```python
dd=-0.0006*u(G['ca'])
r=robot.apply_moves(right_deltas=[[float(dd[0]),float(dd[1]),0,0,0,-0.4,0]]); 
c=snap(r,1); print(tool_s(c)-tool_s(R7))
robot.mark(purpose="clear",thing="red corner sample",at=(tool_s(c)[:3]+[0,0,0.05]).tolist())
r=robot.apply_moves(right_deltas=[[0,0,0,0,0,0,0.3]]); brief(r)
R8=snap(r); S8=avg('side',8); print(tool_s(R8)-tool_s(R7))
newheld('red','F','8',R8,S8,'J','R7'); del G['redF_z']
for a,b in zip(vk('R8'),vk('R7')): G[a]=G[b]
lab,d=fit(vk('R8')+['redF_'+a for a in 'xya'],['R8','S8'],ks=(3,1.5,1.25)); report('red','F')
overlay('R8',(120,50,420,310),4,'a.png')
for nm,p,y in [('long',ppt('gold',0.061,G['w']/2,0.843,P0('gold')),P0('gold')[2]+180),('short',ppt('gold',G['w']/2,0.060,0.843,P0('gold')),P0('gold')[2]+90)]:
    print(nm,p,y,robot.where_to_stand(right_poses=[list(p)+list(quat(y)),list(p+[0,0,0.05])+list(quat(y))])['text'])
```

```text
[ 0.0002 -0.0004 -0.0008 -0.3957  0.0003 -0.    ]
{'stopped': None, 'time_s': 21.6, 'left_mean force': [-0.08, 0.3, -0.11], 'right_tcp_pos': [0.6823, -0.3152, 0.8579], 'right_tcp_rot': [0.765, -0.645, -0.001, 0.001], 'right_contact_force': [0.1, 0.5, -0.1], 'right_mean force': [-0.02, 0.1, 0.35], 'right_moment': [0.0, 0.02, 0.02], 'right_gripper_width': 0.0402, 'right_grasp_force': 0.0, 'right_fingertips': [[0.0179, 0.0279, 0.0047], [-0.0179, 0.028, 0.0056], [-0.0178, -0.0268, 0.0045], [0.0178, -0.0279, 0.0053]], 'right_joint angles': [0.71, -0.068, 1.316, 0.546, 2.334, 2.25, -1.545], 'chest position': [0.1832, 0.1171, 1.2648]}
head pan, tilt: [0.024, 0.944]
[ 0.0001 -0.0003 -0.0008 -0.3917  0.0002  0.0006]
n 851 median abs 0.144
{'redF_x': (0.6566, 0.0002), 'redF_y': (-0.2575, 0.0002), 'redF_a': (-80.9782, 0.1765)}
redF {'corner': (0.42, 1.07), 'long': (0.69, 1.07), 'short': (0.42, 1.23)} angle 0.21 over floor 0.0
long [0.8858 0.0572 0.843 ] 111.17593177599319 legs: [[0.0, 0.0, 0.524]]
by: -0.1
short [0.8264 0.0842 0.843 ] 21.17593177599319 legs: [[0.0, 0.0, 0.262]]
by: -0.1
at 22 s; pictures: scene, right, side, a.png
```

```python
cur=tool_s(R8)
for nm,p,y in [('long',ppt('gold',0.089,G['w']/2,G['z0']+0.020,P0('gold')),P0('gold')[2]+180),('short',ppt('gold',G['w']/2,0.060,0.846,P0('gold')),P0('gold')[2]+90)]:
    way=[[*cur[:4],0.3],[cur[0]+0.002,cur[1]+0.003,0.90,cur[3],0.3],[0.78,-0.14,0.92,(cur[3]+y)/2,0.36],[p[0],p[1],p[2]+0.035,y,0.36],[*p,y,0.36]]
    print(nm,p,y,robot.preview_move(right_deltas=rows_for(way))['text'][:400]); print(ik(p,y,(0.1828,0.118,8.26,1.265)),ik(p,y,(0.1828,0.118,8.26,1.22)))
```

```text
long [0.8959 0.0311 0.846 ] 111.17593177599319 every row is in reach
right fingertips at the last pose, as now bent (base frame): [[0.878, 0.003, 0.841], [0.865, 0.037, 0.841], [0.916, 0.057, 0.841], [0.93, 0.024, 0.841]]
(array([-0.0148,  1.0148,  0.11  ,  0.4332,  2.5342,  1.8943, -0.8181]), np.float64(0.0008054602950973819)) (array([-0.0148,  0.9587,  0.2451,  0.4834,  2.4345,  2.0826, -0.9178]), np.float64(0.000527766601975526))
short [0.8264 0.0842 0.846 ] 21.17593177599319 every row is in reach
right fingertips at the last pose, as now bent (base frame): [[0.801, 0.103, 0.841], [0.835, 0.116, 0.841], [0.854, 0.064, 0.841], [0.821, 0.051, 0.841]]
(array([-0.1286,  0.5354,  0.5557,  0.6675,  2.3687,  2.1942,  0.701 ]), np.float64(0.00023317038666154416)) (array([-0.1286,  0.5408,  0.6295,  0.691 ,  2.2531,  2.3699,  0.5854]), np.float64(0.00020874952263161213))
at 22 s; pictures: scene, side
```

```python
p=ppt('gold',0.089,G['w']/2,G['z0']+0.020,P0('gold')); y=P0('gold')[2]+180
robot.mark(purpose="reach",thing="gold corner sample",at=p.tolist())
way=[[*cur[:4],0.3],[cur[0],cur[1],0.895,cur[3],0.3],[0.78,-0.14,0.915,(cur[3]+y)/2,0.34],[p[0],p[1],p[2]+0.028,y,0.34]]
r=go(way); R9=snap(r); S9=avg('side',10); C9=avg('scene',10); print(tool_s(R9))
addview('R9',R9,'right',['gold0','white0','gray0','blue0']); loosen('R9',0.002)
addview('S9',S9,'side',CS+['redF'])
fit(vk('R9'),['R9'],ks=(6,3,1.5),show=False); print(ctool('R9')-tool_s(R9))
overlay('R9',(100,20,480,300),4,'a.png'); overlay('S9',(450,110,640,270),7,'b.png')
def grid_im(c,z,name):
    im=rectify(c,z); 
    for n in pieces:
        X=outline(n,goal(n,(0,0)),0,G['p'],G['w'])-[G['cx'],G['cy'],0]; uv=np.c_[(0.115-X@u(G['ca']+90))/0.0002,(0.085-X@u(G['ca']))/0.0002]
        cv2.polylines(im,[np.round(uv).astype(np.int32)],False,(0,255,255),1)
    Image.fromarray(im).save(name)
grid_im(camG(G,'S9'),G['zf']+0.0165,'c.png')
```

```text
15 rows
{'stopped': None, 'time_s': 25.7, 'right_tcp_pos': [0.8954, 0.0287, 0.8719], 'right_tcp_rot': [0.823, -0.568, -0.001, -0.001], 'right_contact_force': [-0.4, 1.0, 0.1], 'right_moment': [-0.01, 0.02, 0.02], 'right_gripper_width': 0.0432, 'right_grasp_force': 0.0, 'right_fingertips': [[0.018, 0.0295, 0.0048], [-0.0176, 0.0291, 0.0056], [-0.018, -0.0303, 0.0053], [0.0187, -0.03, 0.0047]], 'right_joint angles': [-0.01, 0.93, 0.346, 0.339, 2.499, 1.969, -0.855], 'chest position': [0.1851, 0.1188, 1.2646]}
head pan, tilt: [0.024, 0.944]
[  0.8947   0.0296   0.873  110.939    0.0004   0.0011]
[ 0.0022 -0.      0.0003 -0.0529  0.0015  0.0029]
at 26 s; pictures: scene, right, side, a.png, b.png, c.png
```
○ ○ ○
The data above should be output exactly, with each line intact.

```python
dd=-0.0006*u(G['ca'])
r=robot.apply_moves(right_deltas=[[float(dd[0]),float(dd[1]),0,0,0,-0.4,0]]); 
c=snap(r,1); print(tool_s(c)-tool_s(R7))
robot.mark(purpose="clear",thing="red corner sample",at=(tool_s(c)[:3]+[0,0,0.05]).tolist())
r=robot.apply_moves(right_deltas=[[0,0,0,0,0,0,0.3]]); brief(r)
R8=snap(r); S8=avg('side',8); print(tool_s(R8)-tool_s(R7))
newheld('red','F','8',R8,S8,'J','R7'); del G['redF_z']
for a,b in zip(vk('R8'),vk('R7')): G[a]=G[b]
lab,d=fit(vk('R8')+['redF_'+a for a in 'xya'],['R8','S8'],ks=(3,1.5,1.25)); report('red','F')
overlay('R8',(120,50,420,310),4,'a.png')
for nm,p,y in [('long',ppt('gold',0.061,G['w']/2,0.843,P0('gold')),P0('gold')[2]+180),('short',ppt('gold',G['w']/2,0.060,0.843,P0('gold')),P0('gold')[2]+90)]:
    print(nm,p,y,robot.where_to_stand(right_poses=[list(p)+list(quat(y)),list(p+[0,0,0.05])+list(quat(y))])['text'])
```

```text
[ 0.0002 -0.0004 -0.0008 -0.3957  0.0003 -0.    ]
{'stopped': None, 'time_s': 21.6, 'left_mean force': [-0.08, 0.3, -0.11], 'right_tcp_pos': [0.6823, -0.3152, 0.8579], 'right_tcp_rot': [0.765, -0.645, -0.001, 0.001], 'right_contact_force': [0.1, 0.5, -0.1], 'right_mean force': [-0.02, 0.1, 0.35], 'right_moment': [0.0, 0.02, 0.02], 'right_gripper_width': 0.0402, 'right_grasp_force': 0.0, 'right_fingertips': [[0.0179, 0.0279, 0.0047], [-0.0179, 0.028, 0.0056], [-0.0178, -0.0268, 0.0045], [0.0178, -0.0279, 0.0053]], 'right_joint angles': [0.71, -0.068, 1.316, 0.546, 2.334, 2.25, -1.545], 'chest position': [0.1832, 0.1171, 1.2648]}
head pan, tilt: [0.024, 0.944]
[ 0.0001 -0.0003 -0.0008 -0.3917  0.0002  0.0006]
n 851 median abs 0.144
{'redF_x': (0.6566, 0.0002), 'redF_y': (-0.2575, 0.0002), 'redF_a': (-80.9782, 0.1765)}
redF {'corner': (0.42, 1.07), 'long': (0.69, 1.07), 'short': (0.42, 1.23)} angle 0.21 over floor 0.0
long [0.8858 0.0572 0.843 ] 111.17593177599319 legs: [[0.0, 0.0, 0.524]]
by: -0.1
short [0.8264 0.0842 0.843 ] 21.17593177599319 legs: [[0.0, 0.0, 0.262]]
by: -0.1
at 22 s; pictures: scene, right, side, a.png
```

```python
cur=tool_s(R8)
for nm,p,y in [('long',ppt('gold',0.089,G['w']/2,G['z0']+0.020,P0('gold')),P0('gold')[2]+180),('short',ppt('gold',G['w']/2,0.060,0.846,P0('gold')),P0('gold')[2]+90)]:
    way=[[*cur[:4],0.3],[cur[0]+0.002,cur[1]+0.003,0.90,cur[3],0.3],[0.78,-0.14,0.92,(cur[3]+y)/2,0.36],[p[0],p[1],p[2]+0.035,y,0.36],[*p,y,0.36]]
    print(nm,p,y,robot.preview_move(right_deltas=rows_for(way))['text'][:400]); print(ik(p,y,(0.1828,0.118,8.26,1.265)),ik(p,y,(0.1828,0.118,8.26,1.22)))
```

```text
long [0.8959 0.0311 0.846 ] 111.17593177599319 every row is in reach
right fingertips at the last pose, as now bent (base frame): [[0.878, 0.003, 0.841], [0.865, 0.037, 0.841], [0.916, 0.057, 0.841], [0.93, 0.024, 0.841]]
(array([-0.0148,  1.0148,  0.11  ,  0.4332,  2.5342,  1.8943, -0.8181]), np.float64(0.0008054602950973819)) (array([-0.0148,  0.9587,  0.2451,  0.4834,  2.4345,  2.0826, -0.9178]), np.float64(0.000527766601975526))
short [0.8264 0.0842 0.846 ] 21.17593177599319 every row is in reach
right fingertips at the last pose, as now bent (base frame): [[0.801, 0.103, 0.841], [0.835, 0.116, 0.841], [0.854, 0.064, 0.841], [0.821, 0.051, 0.841]]
(array([-0.1286,  0.5354,  0.5557,  0.6675,  2.3687,  2.1942,  0.701 ]), np.float64(0.00023317038666154416)) (array([-0.1286,  0.5408,  0.6295,  0.691 ,  2.2531,  2.3699,  0.5854]), np.float64(0.00020874952263161213))
at 22 s; pictures: scene, side
```

```python
p=ppt('gold',0.089,G['w']/2,G['z0']+0.020,P0('gold')); y=P0('gold')[2]+180
robot.mark(purpose="reach",thing="gold corner sample",at=p.tolist())
way=[[*cur[:4],0.3],[cur[0],cur[1],0.895,cur[3],0.3],[0.78,-0.14,0.915,(cur[3]+y)/2,0.34],[p[0],p[1],p[2]+0.028,y,0.34]]
r=go(way); R9=snap(r); S9=avg('side',10); C9=avg('scene',10); print(tool_s(R9))
addview('R9',R9,'right',['gold0','white0','gray0','blue0']); loosen('R9',0.002)
addview('S9',S9,'side',CS+['redF'])
fit(vk('R9'),['R9'],ks=(6,3,1.5),show=False); print(ctool('R9')-tool_s(R9))
overlay('R9',(100,20,480,300),4,'a.png'); overlay('S9',(450,110,640,270),7,'b.png')
def grid_im(c,z,name):
    im=rectify(c,z); 
    for n in pieces:
        X=outline(n,goal(n,(0,0)),0,G['p'],G['w'])-[G['cx'],G['cy'],0]; uv=np.c_[(0.115-X@u(G['ca']+90))/0.0002,(0.085-X@u(G['ca']))/0.0002]
        cv2.polylines(im,[np.round(uv).astype(np.int32)],False,(0,255,255),1)
    Image.fromarray(im).save(name)
grid_im(camG(G,'S9'),G['zf']+0.0165,'c.png')
```

```text
15 rows
{'stopped': None, 'time_s': 25.7, 'right_tcp_pos': [0.8954, 0.0287, 0.8719], 'right_tcp_rot': [0.823, -0.568, -0.001, -0.001], 'right_contact_force': [-0.4, 1.0, 0.1], 'right_moment': [-0.01, 0.02, 0.02], 'right_gripper_width': 0.0432, 'right_grasp_force': 0.0, 'right_fingertips': [[0.018, 0.0295, 0.0048], [-0.0176, 0.0291, 0.0056], [-0.018, -0.0303, 0.0053], [0.0187, -0.03, 0.0047]], 'right_joint angles': [-0.01, 0.93, 0.346, 0.339, 2.499, 1.969, -0.855], 'chest position': [0.1851, 0.1188, 1.2646]}
head pan, tilt: [0.024, 0.944]
[  0.8947   0.0296   0.873  110.939    0.0004   0.0011]
[ 0.0022 -0.      0.0003 -0.0529  0.0015  0.0029]
at 26 s; pictures: scene, right, side, a.png, b.png, c.png
```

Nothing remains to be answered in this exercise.